When writing code one needs to be obvious. Overstating is a must. Verbosity is better than terseness. References need to be overt and direct. Better to err on the side of too much explanation and blunt dull names than cryptic signs and clever names and obscure tricks. The single most important task in coding (aside from writing code that first of all -- works) is to write it so anyone can come along (usually yourself in about six months or a year) and immediately understand its intent.

From what little narrative writing I've done so far, this is not how I try to approach it. I try to be clear yes, but never direct. Rather than instruct, I want to gently guide, nudge, infer. In code I would report the intent and the expected outcome. In narrative I would (try at least) to show, hint or present the situation or events and never just explain them. I'd want to nurture the reader into deriving the meaning from the story themselves, rather, as in code, to be told the meaning.

I think that has been my immediate issue when I started writing. I approached it like coding: like a technical specification (of which I've written hundreds).
Wrong-O!

Duncan McGeary said...

Clear writing is good writing. What you have in your head isn't what always ends up on the page, so however you can get it across, that's what you need to do. Vonnegut says: if something needs to be said, say it. (Vonnegut's Rule #8, sorta...)

Clarity of nuance, if you will.

You may think you are being clever, but you may only be obscure. A insight doesn't need to be buried under cleverness.

So many times at writer's group, someone will write a passage that doesn't make sense. "What does that mean?" I ask.

The writer then proceeds to tell me verbally exactly what they mean, and it almost always much better than what they put on the page.

Now--telling people how they should feel is something different. If the actions and words are clear, then they should evoke the emotion you're shooting for. But the showing must be clear.

I also think clever writing is often distracting.
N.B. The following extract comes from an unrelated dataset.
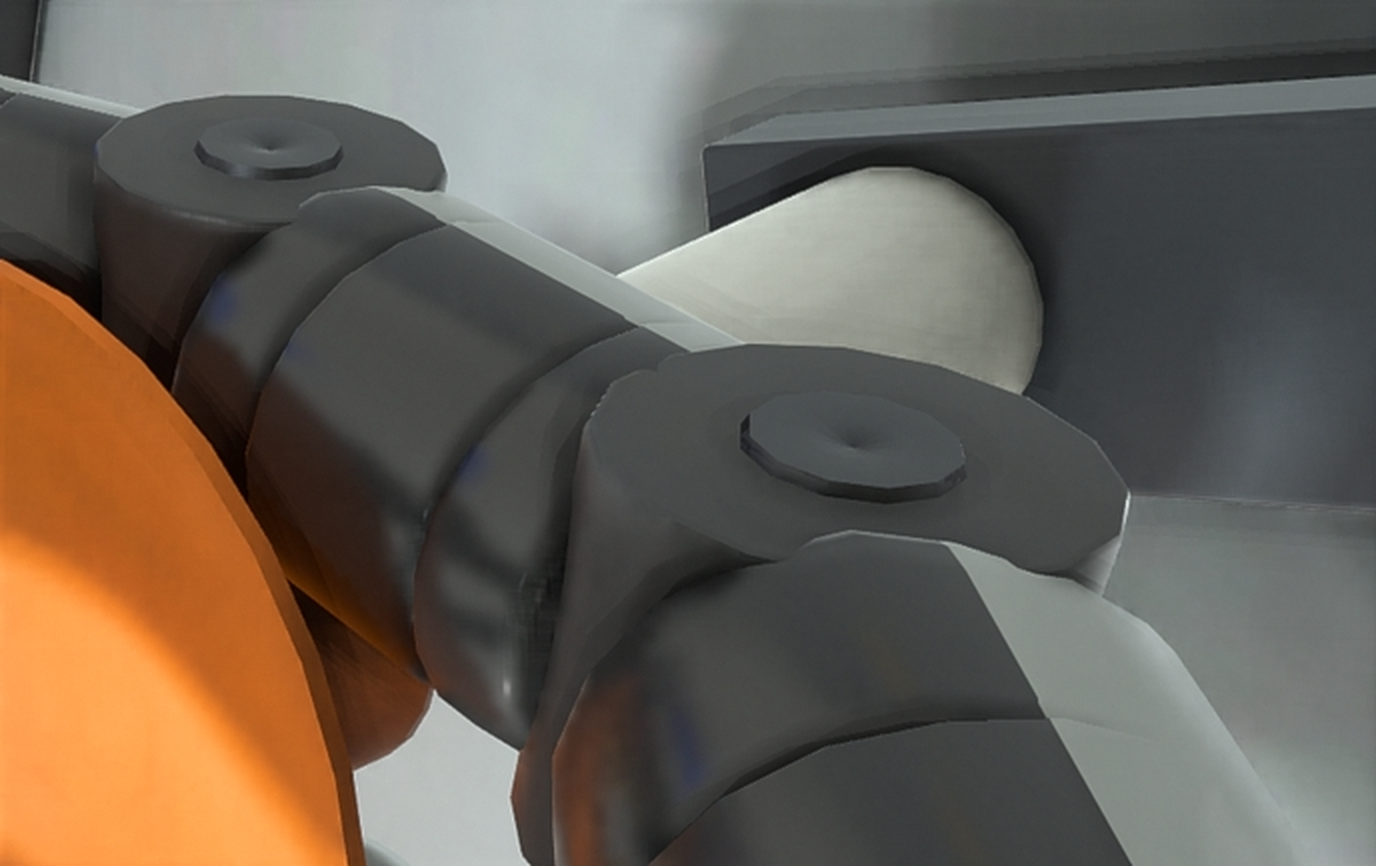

The more I write, the more I believe writing is about story, and if the story is good, the clearer you can tell it, the better.

Artistic flourishes come naturally, feel part of the story.

The thing I'm trying to learn now is to eliminate everything that doesn't show character or advance the story. (Vonnegut Rule #4). Straightforward, here is what happened.

Dave Cline said...

A serendipitous moment. Got this from a meetup email today:

"Great short stories and great jokes have a lot in common. Both depend on what communication-theorists sometimes call “exformation,” which is a certain quantity of vital information removed from but evoked by a communication in such a way as to cause a kind of explosion of associative connections within the recipient. – David Foster Wallace "

In code you would want no exformation, nothing implied, everything explicit. I think that's what I was trying to get at.